好在股东们都已经先走了,否则听到秦天昊认错的话也要追根究底问不停。
家属室的门在眼前关上,彻底隔绝了里面的声音。
黎笙看着秦昱风眉眼下压着一片阴郁之色,低声安慰道:“老爷子吉人天相一定会没事,boss您别太过忧心。”
秦昱风动了动唇:“我想的,不仅仅是老爷子的问题。”
没料到秦昱风会同自己讲心事,黎笙一怔。
秦昱风话峰一转:“黎笙,谢谢你。”
她低头一笑掩饰住眼眸中片刻的暗淡:“您太客气了,刚好也是碰到我父亲来a城看我。”
众人口中的黎阳老院士今年六十五岁,而黎笙是他老来得女的小女儿。
事情刚好就是这么的凑巧,若不是一次偶然的酒会,秦昱风与黎笙一同出席,黎笙遇见家中世交长辈。

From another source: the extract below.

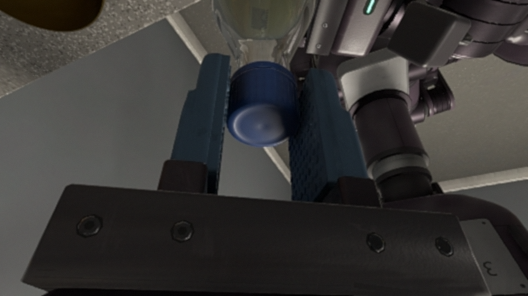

几番交谈之下,他才得知黎笙原来出自医药世家,父亲更是满享名誉的黎阳。
黎笙最近学成归国,打算在a城重新发展自己的事业,刚巧黎笙在附近城市讲学,拐弯过来看望自己的女儿。
黎笙接到电话的时候在和父亲在外面吃饭,她将事情告诉给自己父亲,黎阳二话不说直接答应下来便往医院这边赶。

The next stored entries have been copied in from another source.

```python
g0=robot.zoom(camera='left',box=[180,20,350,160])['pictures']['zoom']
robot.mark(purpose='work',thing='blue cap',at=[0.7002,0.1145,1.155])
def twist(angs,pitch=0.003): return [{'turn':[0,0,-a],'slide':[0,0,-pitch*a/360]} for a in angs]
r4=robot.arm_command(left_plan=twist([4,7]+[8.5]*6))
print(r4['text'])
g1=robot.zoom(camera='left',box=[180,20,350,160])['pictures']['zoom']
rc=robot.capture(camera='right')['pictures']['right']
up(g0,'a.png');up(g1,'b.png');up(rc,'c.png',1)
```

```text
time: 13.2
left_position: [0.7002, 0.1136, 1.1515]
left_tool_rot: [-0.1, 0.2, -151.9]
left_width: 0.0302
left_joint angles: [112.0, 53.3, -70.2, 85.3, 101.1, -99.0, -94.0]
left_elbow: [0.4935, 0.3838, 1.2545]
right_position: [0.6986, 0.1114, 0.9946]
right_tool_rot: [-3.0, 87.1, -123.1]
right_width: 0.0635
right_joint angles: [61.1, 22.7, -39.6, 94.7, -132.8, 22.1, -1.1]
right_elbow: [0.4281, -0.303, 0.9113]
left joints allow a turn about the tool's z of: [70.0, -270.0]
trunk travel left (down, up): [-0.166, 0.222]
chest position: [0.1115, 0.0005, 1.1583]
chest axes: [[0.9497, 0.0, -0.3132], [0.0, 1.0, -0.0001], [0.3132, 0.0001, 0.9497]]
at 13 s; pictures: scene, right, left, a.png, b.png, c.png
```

手术时间比预计的还要短,将近一个小时,手术室的门再次打开,这次出来的医生脸上皆是放松的神情。
“手术顺利,转入icu病房观察二十四小时。”
同样的话又向明静交代了一遍。
心里压着一块大石头的明静彻底松口气,放松下来时脚下的险些都站不稳。
秦昱风下意识地伸出手去扶住她,而另外一边站的离明静比较近的黎笙也顺手扶住了人。
刚巧我们是朋友。
“祖宗保佑……”向来不信佛不信神的明静竟然也能念出这一句话。
她擡眸,心态松懈下来,这时才真正的注意到身旁这个漂亮的女孩子。
她好像就是跟着黎老一起过来的,明静大脑这时候才分出精力来关注这些旁馀的事情,仔细看面前这个女人穿着气度都不像是一般人。
明静看向儿子:“这位小姐是?”
“她是黎笙,黎老先生的小女儿。”
明静讶然挑眉,看待黎笙的目光便彻底不一样了。
正要说点什么,老爷子刚好从手术室里面推出来,明静收住了话头急急忙忙跟上去。
……
秦昱风和秦天昊都被叫回家时,阮之晴也终于如愿见到了谷永安。
清雅幽静的茶室,两人相对而坐。
“……事情就是这样,原谅我当然是反悔的私心,提起来原因十分覆杂,这其中也涉及到我个人儿时的经历,所以当时我是真的不愿意再给您的孩子捐献骨髓。”
谷永安将自己这段时间的心路历程坦白说来,说得口干,面前茶都凉了也没喝上一口。
他脸上带着苦笑:“这段时间你也知道,我好像发现了和自己认知有所不一样的事。”